Why Mp3 is good, or: how I learned to stop worrying and love the lossy audio compression.
Long story short: the Mp3 is perfectly fine for music listening – as long as you don’t abuse its compression.
Wanna know the scientific details about it? Keep reading.
The basics: the concept behind the Mp3 standard
Human senses far from the perfect system everybody seems to assume are.
First of all: they’re strongly limited by our brain’s capacity to interpret signals brought by our “sensors” – meaning that, although we might be receiving a given data, it is not assured that we will be able to elaborate it successfully. To be aware of it.
In this case: sounds captured by our ears.
And second: our “sensors”, for evolved they might be, are of organic nature – therefore: imperfect. Fragile. Prone to irreversible wear (aging, for example).
Mp3 based its concept upon these 2 factors: why record everything, when we’re able to perceive only a part of what we hear?
In other words: Mp3 used the studies upon human hearing limits in order to cut away everything we are not able to hear – not much differently than when, long time ago, the 44.1 Khz frequency become the golden standard for audio sampling (we can hear till 20Khz. And, due to Nyquist theorem, the right sampling frequency is at least the double of the one we need to record).
By the way: the “studies upon human hearing limits” is a science, and it is called psychoacustics – a wildly interesting argument, about which you can read more in this well crafted Wiki article: https://en.wikipedia.org/wiki/Psychoacoustics
At this point, we already have answered the question about why Mp3 is very good: the lost data is something we wouldn’t have heard anyway – therefore, although lost, it won’t impair audio quality.
The technical part: how Mp3 works
The Mp3 was created with a complete list of all of our “auditory system’s weaknesses”, in order to spot what we are likely to not to hear in an audio track.
The list is quite long and complex, and contains pretty interesting stuff like the auditory masking (about which you can read in this Wiki article: https://en.wikipedia.org/wiki/Auditory_masking).
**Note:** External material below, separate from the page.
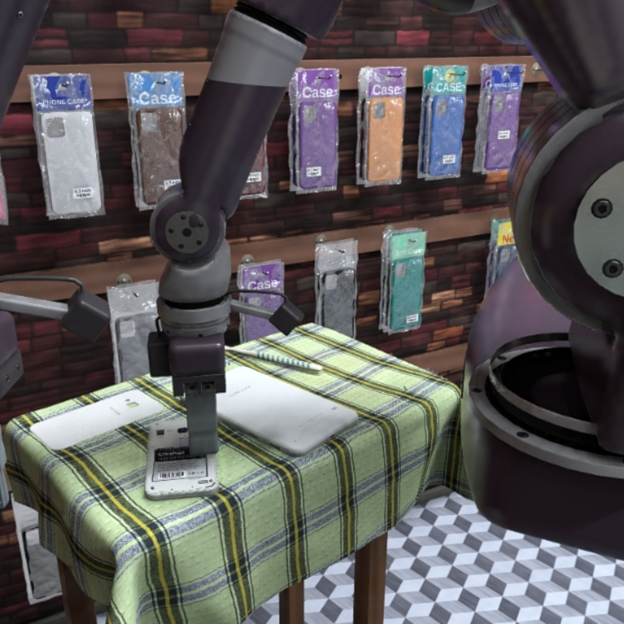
Who, in a very few words, is our inability to listen to two very similar sounds, both in frequency or time of happening.
Depending how hard we’d like to compress an audio track, the algorithm will erase more and more content. And, with very high compression rates, it will start erasing clearly audible data – although in a way that will optimize the most its loss.
The practical part: how to use Mp3 for music listening
First of all: the audio format is just a part of a longer “audio listening system” – in technical terms: an electroacoustic chain. All the elements involved in audio reproduction. Elements like cables, amplifiers, and speakers. And, long story short, with modern day’s excellent equipment, the only part of the electroacoustic chain who is still likely to ruin your listening experience is the final one: the speakers/headphones.
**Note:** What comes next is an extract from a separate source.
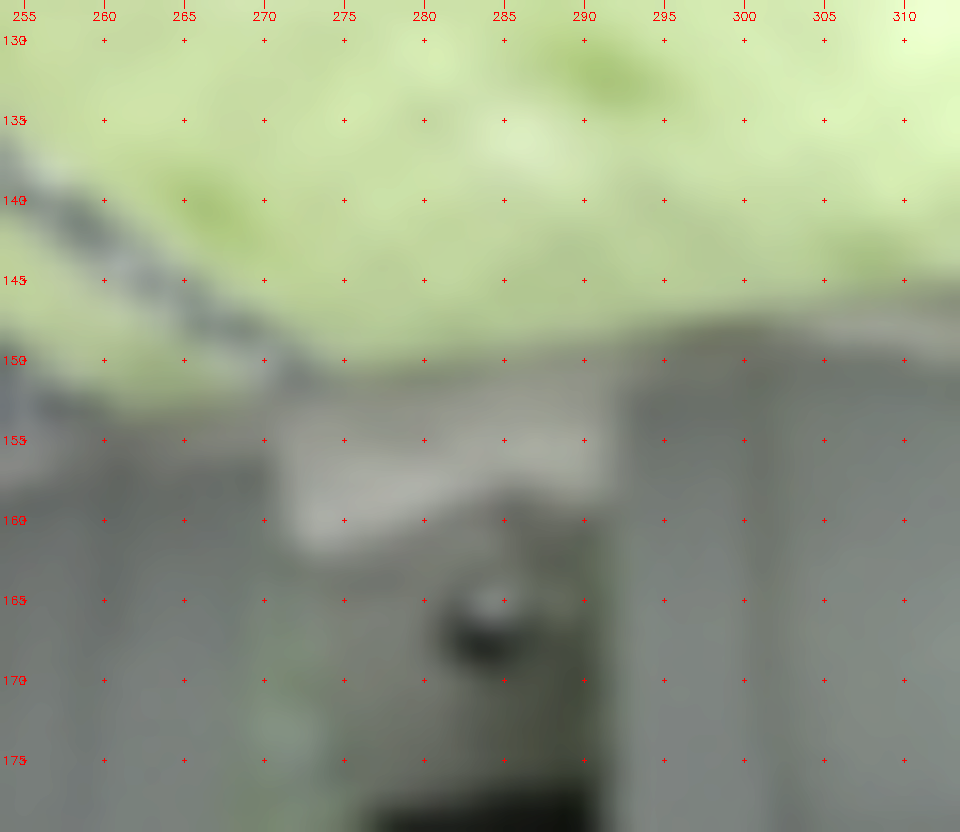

If you want professional quality, for high end listening purpose, 300KBPS is a good choice – although it’s something outside of 99,99999% Earth’s population possibilites: to hear music with this quality, you’re going to need a reference listening system (don’t know what it is? Read more about it here: https://lmkprod.com/guide-how-to-recognise-the-quality-of-an-audio-recording/ )
If you want maximum listening quality, for demanding genres like symphonic or Metal music, it is advisable to not go below 200KBPS.
If you need average listening quality, for less spectrally complex music (english for “music with quieter, less colorful instruments”) or casual listening situations (car, train, parties…), 150 KBPS is enough for your daily music listening.
The even more practical part: what’s better than Mp3
For cool it might be, Mp3 is still a lossy format: a little part of the auditory content will be irremediably lost – problem that we’ve solved with lossless algorithms. Nearly magical systems who, at the trade of higher CPU demand, will shrink your file with no quality loss.
I present you, dear reader, to the present and future of audio compression: the FLAC format.
FLAC compression format has quality level who matches an uncompressed format such as WAVE, but with a compression ratio up to 50% of its original size. Way bigger than the average Mp3, but with no quality loss whatsoever.
The price to pay for this? WAY more CPU demand. But not a big deal, with modern availability of calculation power.